Gamma-ray pulsar search #5 (FGRP5)
| Board | Average Run Time in sec. | Average CPU Time in sec. | Credit per WU | Credit per Day/CPU | Credit per kWH |
|---|---|---|---|---|---|
| 8GB Odroid-M1, Quad-core Cortex-A55, 6.9W measured power draw, 4 WUs/CPU, running at 2000 MHz under Ubuntu 24.04 | 64,842 | 62,322 | 693 | 3,694 | 22,304 |
| 4GB Odroid-C5, Quad-core Cortex-A55, 3.0W measured power draw, 4 WUs/CPU, running at 2500 MHz under Ubuntu 22.04 | 48,421 | 45,028 | 693 | 4,946 | 68,697 |
| 4GB Raspberry Pi 4, Quad-core Cortex-A72, 7.2W estimated power draw, 4 WUs/CPU, running at 1800 MHz under Raspberry Pi OS Trixie | 46,142 | 45,734 | 693 | 5,190 | 30,037 |
| 4GB Raspberry Pi 4, Quad-core Cortex-A72, 11.0W estimated power draw, 4 WUs/CPU, running at 2000 MHz under Raspberry Pi OS Trixie | 37,998 | 37,667 | 693 | 6,303 | 23,875 |
| 8GB Raspberry Pi 5, Quad-core Cortex-A76, 12.7W estimated power draw, 4 WUs/CPU, running at 2400 MHz under Raspberry Pi OS Bookworm | 24,367 | 24,066 |
693 | 9,829 | 32,763 |
| 8GB Raspberry Pi 500, Quad-core Cortex-A76, 11.0W estimated power draw, 4 WUs/CPU, running at 2400 MHz under Raspberry Pi OS Bookworm | 23,689 | 22,880 |
693 | 10,110 | 38,296 |
| 4GB Raspberry Pi CM5, Quad-core Cortex-A76, 9.2W estimated power draw, 4 WUs/CPU, running at 2400 MHz under Raspberry Pi OS Bookworm | 23,705 | 22,894 |
693 | 10,103 | 45,758 |
| Board | Average Run Time in sec. | Average CPU Time in sec. | Credit per WU | Credit per Day/CPU | Credit per kWH |
|---|---|---|---|---|---|
| 8GB Odroid-M1, Quad-core Cortex-A55, 6.9W measured power draw, 4 WUs/CPU, running at 2000 MHz under Ubuntu 24.04 | 19,012 | 18,074 | 62 | 1,127 | 6,806 |
| 4GB Odroid-C5, Quad-core Cortex-A55, 3.0W measured power draw, 4 WUs/CPU, running at 2500 MHz under Ubuntu 22.04 | 12,985 | 12,336 |
62 | 1,650 | 22,920 |
| 8GB Raspberry Pi 500, Quad-core Cortex-A76, 11.0W estimated power draw, 4 WUs/CPU, running at 2400 MHz under Raspberry Pi OS Bookworm | 7,101 | 6,967 |
62 | 3,017 | 11,429 |
- BRP4 doesn't pay well, Credits per KWh-wise. Nor do the WUs land on all boards equally well.
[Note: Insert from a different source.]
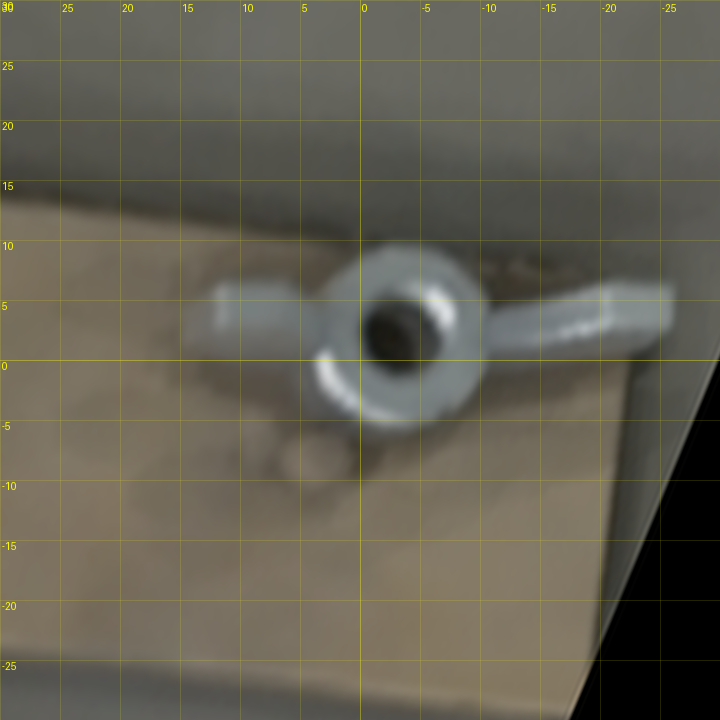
- Overclocking a Pi4 might not be the most clever thing to do, budget-wise. Better buy a Pi5.
- The Odroid-C5 looks to be the most efficient board here.
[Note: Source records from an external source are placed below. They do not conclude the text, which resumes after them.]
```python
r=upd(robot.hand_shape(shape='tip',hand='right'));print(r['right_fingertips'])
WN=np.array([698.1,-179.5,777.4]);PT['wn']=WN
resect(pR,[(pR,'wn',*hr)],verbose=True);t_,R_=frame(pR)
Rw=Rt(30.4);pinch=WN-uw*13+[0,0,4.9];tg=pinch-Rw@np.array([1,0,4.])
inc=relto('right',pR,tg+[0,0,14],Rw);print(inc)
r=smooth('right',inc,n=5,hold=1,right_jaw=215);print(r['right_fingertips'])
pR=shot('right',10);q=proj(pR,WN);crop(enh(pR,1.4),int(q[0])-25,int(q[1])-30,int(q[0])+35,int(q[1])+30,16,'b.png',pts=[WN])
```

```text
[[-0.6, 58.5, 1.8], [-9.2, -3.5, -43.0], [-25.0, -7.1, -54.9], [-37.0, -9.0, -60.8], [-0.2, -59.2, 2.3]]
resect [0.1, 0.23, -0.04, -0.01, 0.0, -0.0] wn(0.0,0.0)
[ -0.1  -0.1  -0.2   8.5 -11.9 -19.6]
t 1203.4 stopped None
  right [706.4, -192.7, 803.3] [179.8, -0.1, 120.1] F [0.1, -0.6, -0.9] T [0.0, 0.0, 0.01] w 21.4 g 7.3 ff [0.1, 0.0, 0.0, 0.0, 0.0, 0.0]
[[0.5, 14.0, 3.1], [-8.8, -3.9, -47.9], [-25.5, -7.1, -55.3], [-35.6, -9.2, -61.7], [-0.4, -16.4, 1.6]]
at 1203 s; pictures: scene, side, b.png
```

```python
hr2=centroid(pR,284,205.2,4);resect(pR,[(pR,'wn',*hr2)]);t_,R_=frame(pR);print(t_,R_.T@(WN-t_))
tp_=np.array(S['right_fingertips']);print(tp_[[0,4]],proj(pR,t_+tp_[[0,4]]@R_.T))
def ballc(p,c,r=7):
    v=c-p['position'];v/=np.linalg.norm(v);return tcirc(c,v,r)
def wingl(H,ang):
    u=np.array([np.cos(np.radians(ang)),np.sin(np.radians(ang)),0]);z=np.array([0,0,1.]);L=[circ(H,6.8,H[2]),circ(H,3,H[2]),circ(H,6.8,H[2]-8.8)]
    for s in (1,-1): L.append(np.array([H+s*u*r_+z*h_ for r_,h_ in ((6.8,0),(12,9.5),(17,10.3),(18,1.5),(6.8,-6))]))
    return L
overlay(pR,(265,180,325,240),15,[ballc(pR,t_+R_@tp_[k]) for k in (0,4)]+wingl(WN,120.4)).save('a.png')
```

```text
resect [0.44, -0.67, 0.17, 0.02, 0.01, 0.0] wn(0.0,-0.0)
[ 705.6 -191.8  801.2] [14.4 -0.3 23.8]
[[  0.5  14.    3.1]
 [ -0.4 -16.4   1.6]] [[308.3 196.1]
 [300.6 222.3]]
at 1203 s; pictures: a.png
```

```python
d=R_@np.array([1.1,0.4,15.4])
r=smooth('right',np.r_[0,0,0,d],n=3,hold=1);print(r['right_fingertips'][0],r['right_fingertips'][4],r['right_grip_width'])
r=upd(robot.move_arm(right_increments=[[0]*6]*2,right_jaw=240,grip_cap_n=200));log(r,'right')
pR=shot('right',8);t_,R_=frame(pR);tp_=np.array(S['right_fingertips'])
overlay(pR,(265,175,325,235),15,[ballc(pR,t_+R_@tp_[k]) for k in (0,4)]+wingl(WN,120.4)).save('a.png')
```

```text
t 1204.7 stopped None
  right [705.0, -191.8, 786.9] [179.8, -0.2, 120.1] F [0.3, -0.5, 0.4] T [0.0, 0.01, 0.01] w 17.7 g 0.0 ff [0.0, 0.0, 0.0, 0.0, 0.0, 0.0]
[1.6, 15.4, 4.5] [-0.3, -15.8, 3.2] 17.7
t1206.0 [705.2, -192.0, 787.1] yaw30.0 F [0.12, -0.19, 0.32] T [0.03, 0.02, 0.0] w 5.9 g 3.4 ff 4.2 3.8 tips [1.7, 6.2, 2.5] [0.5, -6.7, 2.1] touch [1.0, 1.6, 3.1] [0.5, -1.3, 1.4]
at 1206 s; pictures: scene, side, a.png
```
The power draw estimates are based for the Pi 4 on an (obsolete) article on overclocking the Pi 4 (Bullseye days), and for the Pi 5 variants on the power draw during the HPL Linpack score benchmarks of Jeff Geerling. I will measure the real power draw with my Brennenstuhl-meter, but that takes time.